Friday, March 29, 2013

'A Recital of Sacred and Classical Music' of Organist Dr. Grant D. Venerable, II Includes 'Reverie' of William Grant Still

Dr. Grant D. Venerable, II on Biography, Life in Music and Organ Recital:

Grant Delbert Venerable II is native to Los Angeles, California. His father Grant D. Venerable (1904-1986), mathematician-civil engineer, was a cornetist and tenor vocalist and his mother Thelma Scott Venerable (1916-1950) was an accomplished organist and homemaker.

Young Venerable was trained on the piano by Mmes. Dovie Steward and Harriette Williamson (childhood and teen years) and introduced to the organ by William Grant Carter and Ivy Lee Beard (1960s). He attended UCLA (B.S., Chemistry) and the University of Chicago (Ph.D., Physical Chemistry). He taught chemistry at Cal Poly in San Luis Obispo and the University of California at Santa Cruz (1970s) and worked in Silicon Valley industry (1980s) before being called to the College of Ethnic Studies, San Francisco State University to teach the history and philosophy of science from the ancient Nile Valley to modern times (1990s).
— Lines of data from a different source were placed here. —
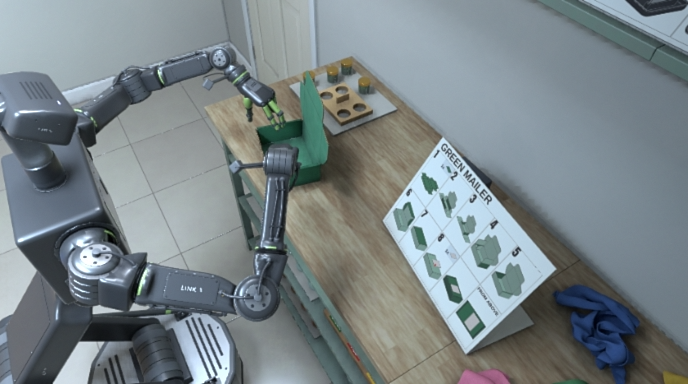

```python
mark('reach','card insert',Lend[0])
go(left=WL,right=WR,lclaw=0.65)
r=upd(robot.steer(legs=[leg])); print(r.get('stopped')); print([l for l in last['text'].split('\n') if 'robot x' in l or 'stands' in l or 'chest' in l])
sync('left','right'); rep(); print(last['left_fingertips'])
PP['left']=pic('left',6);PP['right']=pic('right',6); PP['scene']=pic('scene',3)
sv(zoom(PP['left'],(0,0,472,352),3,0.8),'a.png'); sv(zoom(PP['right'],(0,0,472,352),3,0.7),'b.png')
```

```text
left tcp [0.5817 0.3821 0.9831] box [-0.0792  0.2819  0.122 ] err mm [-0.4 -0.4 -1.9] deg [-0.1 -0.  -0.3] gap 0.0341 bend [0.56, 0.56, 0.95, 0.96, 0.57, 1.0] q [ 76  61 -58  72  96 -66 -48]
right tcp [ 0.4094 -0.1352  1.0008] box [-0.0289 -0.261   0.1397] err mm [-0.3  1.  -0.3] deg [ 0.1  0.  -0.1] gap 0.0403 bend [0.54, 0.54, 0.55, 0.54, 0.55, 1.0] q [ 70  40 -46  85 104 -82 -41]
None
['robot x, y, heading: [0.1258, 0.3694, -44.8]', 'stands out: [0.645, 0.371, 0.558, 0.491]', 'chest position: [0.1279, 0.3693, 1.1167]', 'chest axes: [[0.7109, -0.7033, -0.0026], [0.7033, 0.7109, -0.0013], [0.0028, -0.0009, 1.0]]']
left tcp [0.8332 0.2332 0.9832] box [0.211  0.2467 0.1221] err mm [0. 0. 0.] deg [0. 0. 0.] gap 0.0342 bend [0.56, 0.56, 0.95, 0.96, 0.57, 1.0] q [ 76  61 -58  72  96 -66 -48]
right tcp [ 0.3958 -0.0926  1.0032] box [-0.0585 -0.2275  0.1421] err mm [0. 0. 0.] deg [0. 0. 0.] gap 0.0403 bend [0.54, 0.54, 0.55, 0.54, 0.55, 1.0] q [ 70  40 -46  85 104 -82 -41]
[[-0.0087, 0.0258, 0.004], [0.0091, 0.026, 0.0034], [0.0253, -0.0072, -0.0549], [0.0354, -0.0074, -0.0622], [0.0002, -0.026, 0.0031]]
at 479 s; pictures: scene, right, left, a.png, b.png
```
Grant Venerable was organist for Congregational-UCC churches in northern California (1980s-1990s) and concertized in his unique improvisational style accented by rich tone colorings. From 1996 until his retirement in 2011, he was a senior academic officer at Chicago State University, Morris Brown College (Atlanta), and Lincoln University of Pennsylvania (as provost and senior vice president). In Chicago he was affiliated with the First Unitarian Church and his family's Episcopal Church of St. Edmund and served on the Boards of CityQuest and Brent House, the Episcopal Chaplain's Center at The University of Chicago.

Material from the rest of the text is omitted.